Entrevue avec Malcolm Ferdinand

Malcolm Ferdinand : "Le processus autour du chlordécone porte la marque d'une justice coloniale"

S’aimer la Terre. Défaire l’habiter colonial, Malcom Ferdinand, Seuil, collection « Écocène », 608 pages. Une écologie décoloniale. Penser l’écologie depuis le monde caribéen, Malcom Ferdinand, Seuil, collection « Anthropocène », 2019. Prix du livre de la Fondation d’écologie politique.

Malcom Ferdinand est ingénieur en environnement (University College, Londres), docteur en philosophie politique (Paris-Diderot), chercheur au CNRS. Il a cofondé l’Observatoire Terre-Monde. Originaire de la Martinique, il travaille depuis une quinzaine d’années sur la contamination des Antilles au chlordécone et sur une approche décoloniale de la crise environnementale. Il est partie civile dans le dossier pénal du chlordécone et a été auditionné lors de la commission d’enquête parlementaire de 2019.

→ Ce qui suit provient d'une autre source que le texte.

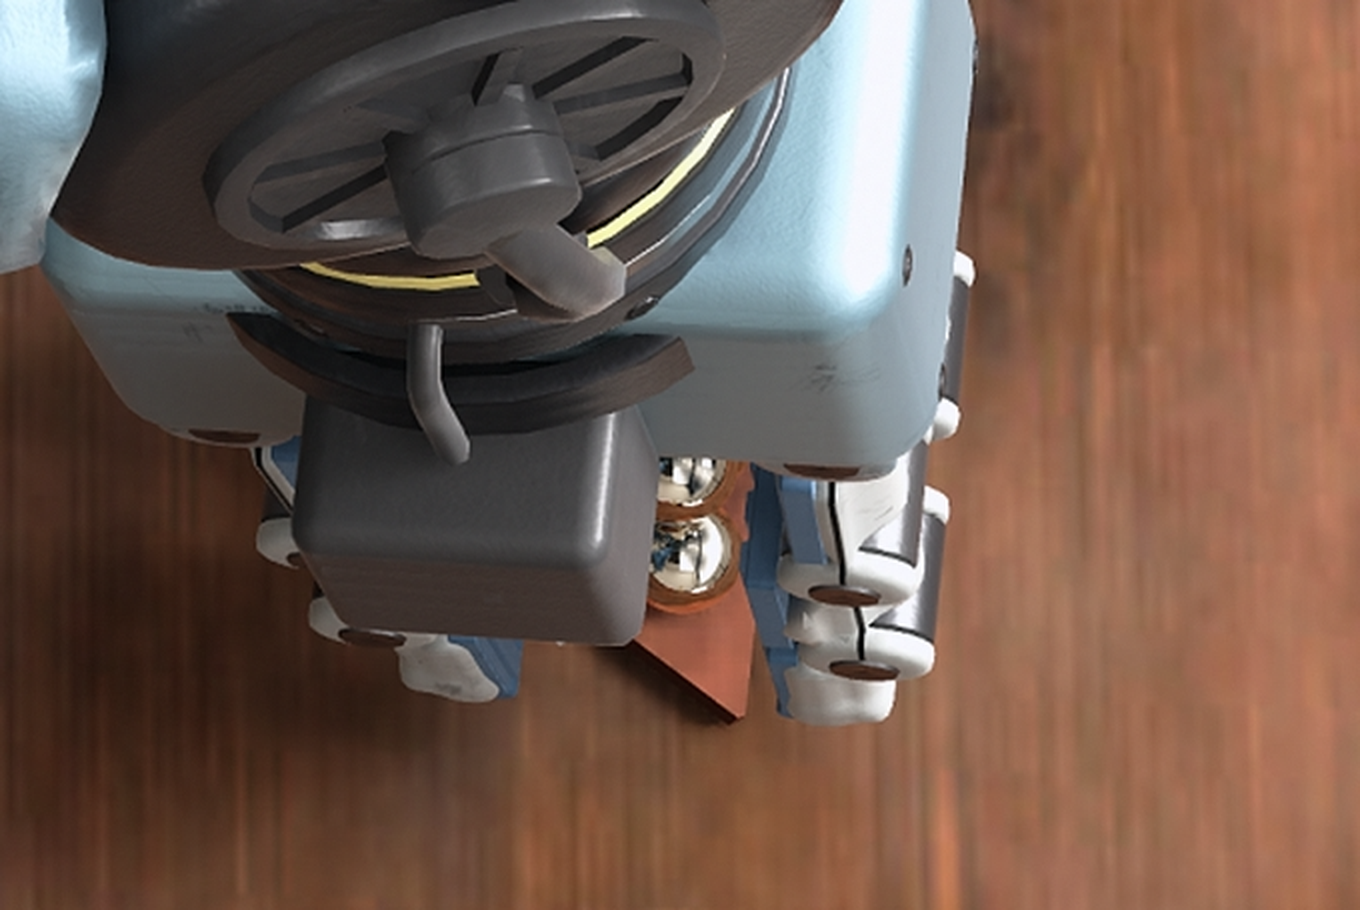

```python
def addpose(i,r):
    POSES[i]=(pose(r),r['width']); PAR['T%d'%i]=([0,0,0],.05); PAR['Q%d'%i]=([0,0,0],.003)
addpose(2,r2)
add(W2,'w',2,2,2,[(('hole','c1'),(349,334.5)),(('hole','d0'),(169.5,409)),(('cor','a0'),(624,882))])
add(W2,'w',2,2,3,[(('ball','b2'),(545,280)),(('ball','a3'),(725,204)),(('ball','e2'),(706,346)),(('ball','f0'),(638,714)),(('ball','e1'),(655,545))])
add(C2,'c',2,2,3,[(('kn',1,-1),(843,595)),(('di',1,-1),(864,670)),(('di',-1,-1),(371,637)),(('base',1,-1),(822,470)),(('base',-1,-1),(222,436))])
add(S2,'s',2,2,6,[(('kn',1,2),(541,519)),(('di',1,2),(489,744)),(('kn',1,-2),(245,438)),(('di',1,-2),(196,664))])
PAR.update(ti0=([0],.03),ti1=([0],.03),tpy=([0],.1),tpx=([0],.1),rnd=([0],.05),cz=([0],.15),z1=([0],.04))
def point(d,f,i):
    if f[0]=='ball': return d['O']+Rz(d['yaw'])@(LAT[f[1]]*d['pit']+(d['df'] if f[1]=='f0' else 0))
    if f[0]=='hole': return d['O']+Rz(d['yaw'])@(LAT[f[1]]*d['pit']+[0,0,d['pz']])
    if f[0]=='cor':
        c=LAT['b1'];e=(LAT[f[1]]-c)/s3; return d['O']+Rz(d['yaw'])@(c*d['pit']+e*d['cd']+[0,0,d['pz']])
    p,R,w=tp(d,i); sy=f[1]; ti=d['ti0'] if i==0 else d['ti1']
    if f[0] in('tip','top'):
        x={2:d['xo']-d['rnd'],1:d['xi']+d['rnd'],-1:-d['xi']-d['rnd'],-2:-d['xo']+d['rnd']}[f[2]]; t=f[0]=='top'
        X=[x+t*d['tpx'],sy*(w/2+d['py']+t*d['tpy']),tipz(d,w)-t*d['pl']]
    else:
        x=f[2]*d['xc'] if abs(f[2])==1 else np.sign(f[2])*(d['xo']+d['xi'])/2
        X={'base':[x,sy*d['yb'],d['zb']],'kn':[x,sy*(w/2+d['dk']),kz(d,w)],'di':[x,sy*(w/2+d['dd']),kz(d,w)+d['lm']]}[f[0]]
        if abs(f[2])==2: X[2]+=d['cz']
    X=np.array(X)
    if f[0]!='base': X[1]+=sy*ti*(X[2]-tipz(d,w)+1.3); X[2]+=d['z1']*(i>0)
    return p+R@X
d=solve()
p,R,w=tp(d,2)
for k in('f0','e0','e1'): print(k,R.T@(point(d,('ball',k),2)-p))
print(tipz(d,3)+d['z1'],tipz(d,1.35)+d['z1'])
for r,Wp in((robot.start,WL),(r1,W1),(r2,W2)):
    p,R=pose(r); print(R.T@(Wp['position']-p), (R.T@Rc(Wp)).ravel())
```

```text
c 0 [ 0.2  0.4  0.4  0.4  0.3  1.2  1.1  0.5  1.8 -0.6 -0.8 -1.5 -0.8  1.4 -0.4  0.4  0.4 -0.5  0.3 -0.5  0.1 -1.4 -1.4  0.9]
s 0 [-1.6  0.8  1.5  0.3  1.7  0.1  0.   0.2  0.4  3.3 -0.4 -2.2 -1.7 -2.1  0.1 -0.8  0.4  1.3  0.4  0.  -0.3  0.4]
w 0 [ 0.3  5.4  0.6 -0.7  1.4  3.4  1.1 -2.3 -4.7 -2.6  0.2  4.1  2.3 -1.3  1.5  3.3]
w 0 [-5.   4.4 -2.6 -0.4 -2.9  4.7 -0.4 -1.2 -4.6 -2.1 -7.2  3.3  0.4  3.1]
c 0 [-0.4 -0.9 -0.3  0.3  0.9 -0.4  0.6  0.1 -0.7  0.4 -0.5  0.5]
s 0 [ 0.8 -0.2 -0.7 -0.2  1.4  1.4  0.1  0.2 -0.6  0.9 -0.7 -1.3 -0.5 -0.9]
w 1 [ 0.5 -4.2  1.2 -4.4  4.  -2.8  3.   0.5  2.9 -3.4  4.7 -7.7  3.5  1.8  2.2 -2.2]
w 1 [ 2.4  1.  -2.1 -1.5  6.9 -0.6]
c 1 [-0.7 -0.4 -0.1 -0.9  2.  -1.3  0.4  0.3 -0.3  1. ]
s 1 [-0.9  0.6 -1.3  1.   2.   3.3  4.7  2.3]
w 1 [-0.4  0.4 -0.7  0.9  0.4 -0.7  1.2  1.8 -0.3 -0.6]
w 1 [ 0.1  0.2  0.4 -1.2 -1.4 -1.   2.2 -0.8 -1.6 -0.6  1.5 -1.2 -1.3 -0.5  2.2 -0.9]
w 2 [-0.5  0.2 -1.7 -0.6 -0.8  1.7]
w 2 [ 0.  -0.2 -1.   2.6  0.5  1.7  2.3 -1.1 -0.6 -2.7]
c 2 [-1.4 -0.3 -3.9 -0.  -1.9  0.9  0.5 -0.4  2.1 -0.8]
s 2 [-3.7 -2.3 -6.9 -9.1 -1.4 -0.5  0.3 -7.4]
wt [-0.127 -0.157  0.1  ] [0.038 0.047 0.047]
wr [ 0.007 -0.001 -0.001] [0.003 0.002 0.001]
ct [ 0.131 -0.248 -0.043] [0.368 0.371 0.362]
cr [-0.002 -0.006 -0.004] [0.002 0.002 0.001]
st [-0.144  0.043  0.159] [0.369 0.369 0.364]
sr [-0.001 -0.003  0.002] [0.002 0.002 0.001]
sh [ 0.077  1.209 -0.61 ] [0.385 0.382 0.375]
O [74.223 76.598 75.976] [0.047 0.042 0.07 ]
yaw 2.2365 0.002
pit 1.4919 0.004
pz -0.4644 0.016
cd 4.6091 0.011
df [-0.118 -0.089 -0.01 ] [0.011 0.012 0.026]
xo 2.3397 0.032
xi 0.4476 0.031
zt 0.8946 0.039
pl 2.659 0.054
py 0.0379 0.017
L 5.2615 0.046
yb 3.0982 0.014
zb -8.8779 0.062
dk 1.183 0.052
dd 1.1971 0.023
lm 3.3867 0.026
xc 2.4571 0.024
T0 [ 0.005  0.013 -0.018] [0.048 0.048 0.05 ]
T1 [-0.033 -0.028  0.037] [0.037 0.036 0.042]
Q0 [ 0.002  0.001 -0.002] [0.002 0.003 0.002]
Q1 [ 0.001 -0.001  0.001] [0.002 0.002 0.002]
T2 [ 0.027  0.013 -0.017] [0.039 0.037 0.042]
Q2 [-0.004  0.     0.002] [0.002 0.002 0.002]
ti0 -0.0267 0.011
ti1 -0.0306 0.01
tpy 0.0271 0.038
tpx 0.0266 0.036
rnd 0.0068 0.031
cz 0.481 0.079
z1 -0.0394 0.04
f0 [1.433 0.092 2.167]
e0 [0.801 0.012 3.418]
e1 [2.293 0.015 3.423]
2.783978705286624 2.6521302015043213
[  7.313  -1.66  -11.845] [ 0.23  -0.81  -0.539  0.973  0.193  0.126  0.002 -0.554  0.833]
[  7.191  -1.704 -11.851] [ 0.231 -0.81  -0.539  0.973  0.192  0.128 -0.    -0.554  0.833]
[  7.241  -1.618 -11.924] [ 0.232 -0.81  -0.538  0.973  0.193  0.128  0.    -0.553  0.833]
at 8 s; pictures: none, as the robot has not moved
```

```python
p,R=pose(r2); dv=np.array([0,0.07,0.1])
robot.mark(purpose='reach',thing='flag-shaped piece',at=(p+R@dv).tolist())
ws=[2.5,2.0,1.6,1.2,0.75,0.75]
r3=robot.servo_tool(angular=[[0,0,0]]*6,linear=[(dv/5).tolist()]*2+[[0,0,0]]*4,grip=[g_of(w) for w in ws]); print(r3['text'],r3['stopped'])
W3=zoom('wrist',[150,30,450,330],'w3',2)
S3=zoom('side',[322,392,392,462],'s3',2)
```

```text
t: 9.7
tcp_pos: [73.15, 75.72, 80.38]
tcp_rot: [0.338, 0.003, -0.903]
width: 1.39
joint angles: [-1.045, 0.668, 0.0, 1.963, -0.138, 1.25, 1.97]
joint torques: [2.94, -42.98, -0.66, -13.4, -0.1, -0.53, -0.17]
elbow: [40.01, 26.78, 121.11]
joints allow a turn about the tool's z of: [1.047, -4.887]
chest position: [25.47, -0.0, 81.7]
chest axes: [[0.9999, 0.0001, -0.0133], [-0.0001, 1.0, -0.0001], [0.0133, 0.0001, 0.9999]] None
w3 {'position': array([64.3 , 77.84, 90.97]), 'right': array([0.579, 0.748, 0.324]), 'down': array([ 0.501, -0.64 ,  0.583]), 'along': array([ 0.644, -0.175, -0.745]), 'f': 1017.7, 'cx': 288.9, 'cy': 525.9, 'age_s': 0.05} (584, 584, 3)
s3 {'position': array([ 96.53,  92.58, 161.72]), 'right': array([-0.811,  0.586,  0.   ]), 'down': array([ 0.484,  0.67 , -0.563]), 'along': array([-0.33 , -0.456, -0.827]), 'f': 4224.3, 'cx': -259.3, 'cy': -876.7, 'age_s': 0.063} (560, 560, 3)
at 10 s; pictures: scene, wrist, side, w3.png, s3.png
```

30 octobre 2024 | tiré de Politis.fr

Le 22 octobre, la cour d’appel de Paris a examiné deux questions prioritaires de constitutionnalité (QPC). Où en sommes-nous dans le traitement judiciaire de l’affaire du chlordécone ?

Malcolm Ferdinand : Deux questions étaient posées aux juges. D’abord, l’intention d’empoisonner doit-elle être avérée pour qualifier le crime d’empoisonnement, ou est-ce que la connaissance des effets mortifères de la substance est suffisante ? La deuxième question portait sur la responsabilité pénale de l’État. Une fois qu’elles seront traitées, nous aurons une date d’audience pour aborder le fond de l’affaire. Le processus judiciaire autour du scandale du chlordécone porte la marque d’une justice coloniale.

Nous avons une justice qui se fait à l’extérieur des Antilles, sans les Antillais.

Premièrement, cette affaire qui concerne la Martinique et la Guadeloupe est traitée à Paris. Un des arguments était qu’il y a plus de moyens, mais la symbolique coloniale est forte : des tribunaux qui sont littéralement posés sur les terres contaminées se refusent à traiter de cette affaire, donc l’instruction judiciaire est menée à 8 000 kilomètres des habitant·es concerné·es. En dix-sept ans d’instruction, les juges ne se sont jamais déplacés ni en Martinique ni en Guadeloupe.

De plus, lors de l’audience de ces QPC, les parties civiles – dont je fais partie – n’ont pas pu accéder à la chambre d’instruction. Une famille avait fait le déplacement depuis la Guadeloupe et n’a pas pu assister aux débats. Nous avons donc une justice qui se fait à l’extérieur des Antilles, sans les Antillais, dans un langage relativement abscons, avec des processus qui paraissent assez opaques. Quel que soit le résultat, avoir confiance est difficile, notamment après la décision de non-lieu prononcée par la justice en janvier 2023.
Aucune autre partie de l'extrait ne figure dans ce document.